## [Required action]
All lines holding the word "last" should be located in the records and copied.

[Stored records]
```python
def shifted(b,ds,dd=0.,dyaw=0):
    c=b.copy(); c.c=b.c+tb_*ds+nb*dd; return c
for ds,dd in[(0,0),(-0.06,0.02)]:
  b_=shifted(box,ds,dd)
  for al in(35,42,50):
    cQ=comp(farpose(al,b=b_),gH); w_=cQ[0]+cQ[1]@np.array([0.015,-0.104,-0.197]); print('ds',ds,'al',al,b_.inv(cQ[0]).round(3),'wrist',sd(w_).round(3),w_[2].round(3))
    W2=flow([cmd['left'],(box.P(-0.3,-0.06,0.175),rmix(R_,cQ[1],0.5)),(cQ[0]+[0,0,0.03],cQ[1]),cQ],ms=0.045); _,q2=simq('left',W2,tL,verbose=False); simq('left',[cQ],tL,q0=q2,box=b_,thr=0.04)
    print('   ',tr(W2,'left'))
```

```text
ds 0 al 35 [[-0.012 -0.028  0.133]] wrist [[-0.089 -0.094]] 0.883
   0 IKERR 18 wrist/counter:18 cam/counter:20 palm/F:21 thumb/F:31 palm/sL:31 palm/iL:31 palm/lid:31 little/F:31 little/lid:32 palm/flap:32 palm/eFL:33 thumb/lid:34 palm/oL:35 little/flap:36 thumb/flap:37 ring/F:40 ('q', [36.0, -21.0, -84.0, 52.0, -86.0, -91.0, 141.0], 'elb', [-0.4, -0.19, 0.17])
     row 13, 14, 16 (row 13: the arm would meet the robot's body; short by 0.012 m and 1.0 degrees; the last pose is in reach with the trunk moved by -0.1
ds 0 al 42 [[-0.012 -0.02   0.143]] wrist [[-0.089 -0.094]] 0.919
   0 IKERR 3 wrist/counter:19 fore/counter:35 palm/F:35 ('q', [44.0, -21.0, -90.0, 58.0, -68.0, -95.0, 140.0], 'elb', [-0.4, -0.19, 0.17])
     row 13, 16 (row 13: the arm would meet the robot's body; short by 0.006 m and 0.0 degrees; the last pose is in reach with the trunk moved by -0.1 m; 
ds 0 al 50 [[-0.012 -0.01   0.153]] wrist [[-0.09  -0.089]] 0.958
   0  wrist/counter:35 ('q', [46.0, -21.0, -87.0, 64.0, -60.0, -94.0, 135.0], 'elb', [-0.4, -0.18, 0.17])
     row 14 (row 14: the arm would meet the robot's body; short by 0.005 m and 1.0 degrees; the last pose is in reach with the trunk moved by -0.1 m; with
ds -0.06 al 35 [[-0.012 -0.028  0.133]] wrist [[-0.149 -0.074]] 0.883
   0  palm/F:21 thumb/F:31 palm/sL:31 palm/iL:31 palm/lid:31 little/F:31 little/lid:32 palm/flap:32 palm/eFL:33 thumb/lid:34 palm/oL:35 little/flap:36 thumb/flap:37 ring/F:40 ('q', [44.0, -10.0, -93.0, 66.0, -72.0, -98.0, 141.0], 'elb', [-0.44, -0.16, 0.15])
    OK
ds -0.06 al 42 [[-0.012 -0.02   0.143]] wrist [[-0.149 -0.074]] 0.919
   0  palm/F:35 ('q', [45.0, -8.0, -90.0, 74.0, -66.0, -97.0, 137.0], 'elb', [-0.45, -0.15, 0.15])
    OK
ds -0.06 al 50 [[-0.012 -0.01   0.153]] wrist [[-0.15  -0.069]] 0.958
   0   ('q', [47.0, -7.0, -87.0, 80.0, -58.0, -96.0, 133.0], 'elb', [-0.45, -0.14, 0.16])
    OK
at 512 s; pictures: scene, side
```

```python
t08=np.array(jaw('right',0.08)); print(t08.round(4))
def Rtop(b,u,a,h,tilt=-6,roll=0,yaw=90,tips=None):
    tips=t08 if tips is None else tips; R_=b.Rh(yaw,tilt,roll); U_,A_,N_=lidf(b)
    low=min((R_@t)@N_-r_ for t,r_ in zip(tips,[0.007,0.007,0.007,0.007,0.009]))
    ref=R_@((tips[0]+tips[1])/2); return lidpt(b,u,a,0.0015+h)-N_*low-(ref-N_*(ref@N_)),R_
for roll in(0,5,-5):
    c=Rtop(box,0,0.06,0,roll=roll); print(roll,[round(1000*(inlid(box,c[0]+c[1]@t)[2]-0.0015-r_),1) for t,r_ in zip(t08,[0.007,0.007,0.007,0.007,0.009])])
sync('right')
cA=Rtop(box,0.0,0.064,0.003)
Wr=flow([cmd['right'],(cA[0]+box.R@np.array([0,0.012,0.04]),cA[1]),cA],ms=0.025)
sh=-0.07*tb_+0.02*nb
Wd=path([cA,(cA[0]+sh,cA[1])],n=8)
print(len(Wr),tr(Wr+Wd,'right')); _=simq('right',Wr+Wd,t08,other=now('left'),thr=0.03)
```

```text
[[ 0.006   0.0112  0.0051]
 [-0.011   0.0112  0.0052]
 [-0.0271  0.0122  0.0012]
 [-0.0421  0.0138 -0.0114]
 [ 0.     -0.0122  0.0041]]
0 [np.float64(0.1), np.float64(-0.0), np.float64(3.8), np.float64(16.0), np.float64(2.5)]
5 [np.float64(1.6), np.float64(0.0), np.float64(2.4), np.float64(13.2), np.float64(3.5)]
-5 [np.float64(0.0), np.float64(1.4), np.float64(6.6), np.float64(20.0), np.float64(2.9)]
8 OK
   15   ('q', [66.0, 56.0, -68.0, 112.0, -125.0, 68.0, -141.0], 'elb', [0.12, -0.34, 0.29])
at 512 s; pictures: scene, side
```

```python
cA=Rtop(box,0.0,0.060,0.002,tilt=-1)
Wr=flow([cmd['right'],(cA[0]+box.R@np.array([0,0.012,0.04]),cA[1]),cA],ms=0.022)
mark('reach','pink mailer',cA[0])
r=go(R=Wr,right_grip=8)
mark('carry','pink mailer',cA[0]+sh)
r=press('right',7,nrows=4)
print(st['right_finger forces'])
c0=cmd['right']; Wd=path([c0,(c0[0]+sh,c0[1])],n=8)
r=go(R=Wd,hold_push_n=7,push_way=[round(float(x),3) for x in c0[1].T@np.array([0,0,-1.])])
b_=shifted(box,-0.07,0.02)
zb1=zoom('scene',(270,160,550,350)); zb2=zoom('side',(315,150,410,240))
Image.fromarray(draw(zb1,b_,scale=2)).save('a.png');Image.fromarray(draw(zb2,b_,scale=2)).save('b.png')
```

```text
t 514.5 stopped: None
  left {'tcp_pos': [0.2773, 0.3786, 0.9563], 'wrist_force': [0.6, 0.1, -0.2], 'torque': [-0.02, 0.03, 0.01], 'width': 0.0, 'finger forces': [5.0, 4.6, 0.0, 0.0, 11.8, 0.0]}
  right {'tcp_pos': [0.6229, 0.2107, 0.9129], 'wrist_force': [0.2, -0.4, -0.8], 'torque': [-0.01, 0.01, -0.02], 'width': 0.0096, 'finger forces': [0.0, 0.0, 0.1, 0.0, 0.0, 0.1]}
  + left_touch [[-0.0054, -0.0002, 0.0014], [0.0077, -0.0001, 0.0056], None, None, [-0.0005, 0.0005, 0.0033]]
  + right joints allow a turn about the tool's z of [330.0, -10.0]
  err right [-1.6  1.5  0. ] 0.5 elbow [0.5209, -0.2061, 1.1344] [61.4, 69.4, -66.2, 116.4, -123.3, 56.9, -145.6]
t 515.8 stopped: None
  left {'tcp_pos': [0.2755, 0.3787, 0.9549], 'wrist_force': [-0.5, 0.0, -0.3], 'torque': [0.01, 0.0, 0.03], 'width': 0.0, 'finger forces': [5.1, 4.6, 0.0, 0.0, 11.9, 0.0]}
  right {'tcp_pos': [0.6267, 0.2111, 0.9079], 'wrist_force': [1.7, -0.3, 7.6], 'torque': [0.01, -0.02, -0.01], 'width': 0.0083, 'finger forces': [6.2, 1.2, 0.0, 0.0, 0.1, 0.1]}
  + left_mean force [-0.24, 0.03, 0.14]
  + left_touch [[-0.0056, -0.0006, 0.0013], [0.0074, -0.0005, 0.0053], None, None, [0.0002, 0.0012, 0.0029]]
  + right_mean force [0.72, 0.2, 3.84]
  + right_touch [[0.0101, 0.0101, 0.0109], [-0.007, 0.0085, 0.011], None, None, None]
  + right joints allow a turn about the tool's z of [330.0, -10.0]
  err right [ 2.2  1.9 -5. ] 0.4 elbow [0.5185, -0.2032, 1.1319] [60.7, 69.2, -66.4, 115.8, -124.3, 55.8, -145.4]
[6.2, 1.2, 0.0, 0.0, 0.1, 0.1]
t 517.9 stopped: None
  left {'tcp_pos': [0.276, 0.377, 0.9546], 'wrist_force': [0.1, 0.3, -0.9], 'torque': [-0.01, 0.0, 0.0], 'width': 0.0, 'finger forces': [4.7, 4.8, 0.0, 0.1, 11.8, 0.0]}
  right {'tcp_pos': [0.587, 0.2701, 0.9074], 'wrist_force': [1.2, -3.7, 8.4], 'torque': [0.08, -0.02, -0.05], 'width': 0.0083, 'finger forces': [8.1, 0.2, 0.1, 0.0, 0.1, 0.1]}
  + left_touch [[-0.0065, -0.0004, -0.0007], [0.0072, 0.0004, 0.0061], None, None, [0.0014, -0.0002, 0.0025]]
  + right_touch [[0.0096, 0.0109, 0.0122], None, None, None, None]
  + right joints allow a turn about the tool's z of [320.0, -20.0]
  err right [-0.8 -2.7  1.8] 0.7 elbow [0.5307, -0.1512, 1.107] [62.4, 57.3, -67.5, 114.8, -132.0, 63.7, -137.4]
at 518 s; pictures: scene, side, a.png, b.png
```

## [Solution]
     row 13, 14, 16 (row 13: the arm would meet the robot's body; short by 0.012 m and 1.0 degrees; the last pose is in reach with the trunk moved by -0.1
     row 13, 16 (row 13: the arm would meet the robot's body; short by 0.006 m and 0.0 degrees; the last pose is in reach with the trunk moved by -0.1 m; 
     row 14 (row 14: the arm would meet the robot's body; short by 0.005 m and 1.0 degrees; the last pose is in reach with the trunk moved by -0.1 m; with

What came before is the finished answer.